Most organisations treat first-time ISO 27001 certification as the destination. A programme is scoped, a project team is assembled, controls are built, evidence is gathered, and the auditor signs off. Champagne, if you're the sort of organisation that does that. Then the project team disbands, the calendar moves on, and the ISMS is left to run itself.
Recertification is where that assumption gets tested. The standard hasn't changed. What's changed is whether the governance became embedded in how the business runs, or whether it was just documented well enough to pass an audit once.
The most common cause of a difficult recertification isn't a missing control. It's evidence drift: the policy says one thing, and twelve months of normal business pressure has quietly moved actual practice somewhere else. Nobody decided to deviate from the documented process. It just happened, in small increments, because the documented process wasn't the path of least resistance for the people actually doing the work. By the time the auditor asks to see evidence, the gap between what's written and what's true has become the finding.
Ownership gaps compound this. Every control in an ISMS has a named owner at certification. A year is a long time in most organisations, and people change roles, leave, get promoted into functions that no longer touch the control they used to own. If the RACI isn't actively maintained, "who owns this?" becomes a question that takes several internal emails to answer, and an auditor watching that scramble draws an obvious conclusion about how live the system really is.
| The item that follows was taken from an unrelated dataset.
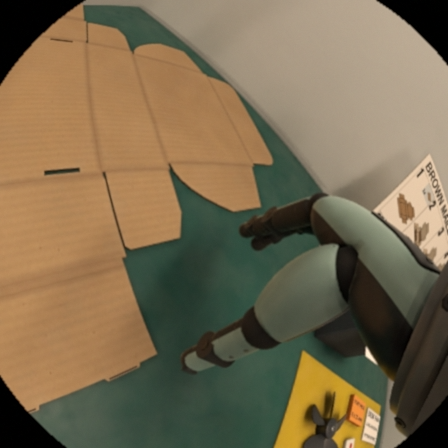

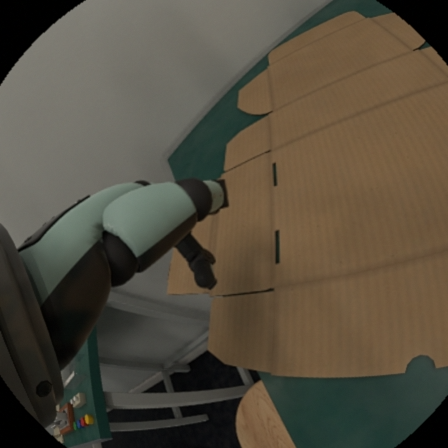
The deeper issue is structural: initial certification is usually run as a project, with a start date, an end date, and a team assembled specifically to hit it. That's a reasonable way to get from zero to a certified state. It's the wrong operating model for what comes after. An ISMS that only gets attention when a surveillance audit is approaching isn't a management system, it's a compliance exercise with a calendar reminder.
What tends to work is deciding, before certification is even granted, what the ongoing rhythm looks like: who reviews which controls and how often, how internal audit findings get triaged and closed, and how the RACI gets updated as people move. None of this is expensive or complicated. It's mostly a discipline problem, not a resourcing problem, and it's far cheaper to build the rhythm in year one than to reconstruct it under pressure in the weeks before a recertification audit.
Recertification, in other words, isn't really a test of the standard. It's a test of whether anyone kept driving after the initial project ended.